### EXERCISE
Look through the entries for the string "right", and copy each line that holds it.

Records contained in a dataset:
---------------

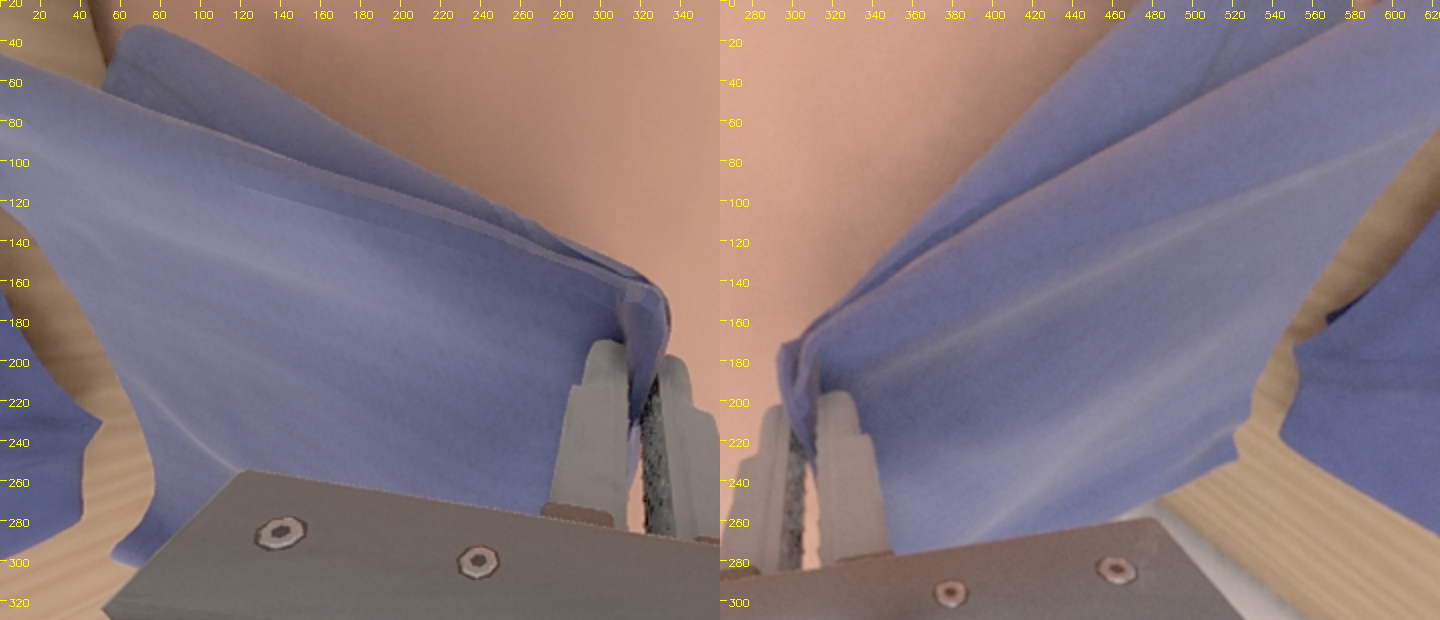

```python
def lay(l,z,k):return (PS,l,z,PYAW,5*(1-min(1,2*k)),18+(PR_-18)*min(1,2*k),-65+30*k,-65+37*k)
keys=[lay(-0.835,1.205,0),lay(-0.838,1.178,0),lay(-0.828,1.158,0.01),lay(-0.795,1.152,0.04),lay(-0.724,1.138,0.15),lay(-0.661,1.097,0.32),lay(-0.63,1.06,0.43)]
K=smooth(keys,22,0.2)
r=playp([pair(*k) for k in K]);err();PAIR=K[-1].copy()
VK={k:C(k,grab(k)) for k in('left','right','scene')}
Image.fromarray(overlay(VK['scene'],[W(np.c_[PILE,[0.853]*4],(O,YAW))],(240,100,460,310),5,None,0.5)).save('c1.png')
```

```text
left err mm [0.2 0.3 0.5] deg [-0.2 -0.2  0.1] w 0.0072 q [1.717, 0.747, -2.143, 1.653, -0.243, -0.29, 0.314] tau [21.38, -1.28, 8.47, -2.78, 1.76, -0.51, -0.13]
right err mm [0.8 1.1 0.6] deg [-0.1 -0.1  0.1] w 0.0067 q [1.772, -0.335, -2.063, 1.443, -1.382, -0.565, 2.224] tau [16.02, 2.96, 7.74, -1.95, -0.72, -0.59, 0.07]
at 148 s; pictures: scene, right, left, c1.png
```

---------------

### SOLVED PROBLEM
VK={k:C(k,grab(k)) for k in('left','right','scene')}
right err mm [0.8 1.1 0.6] deg [-0.1 -0.1  0.1] w 0.0067 q [1.772, -0.335, -2.063, 1.443, -1.382, -0.565, 2.224] tau [16.02, 2.96, 7.74, -1.95, -0.72, -0.59, 0.07]
at 148 s; pictures: scene, right, left, c1.png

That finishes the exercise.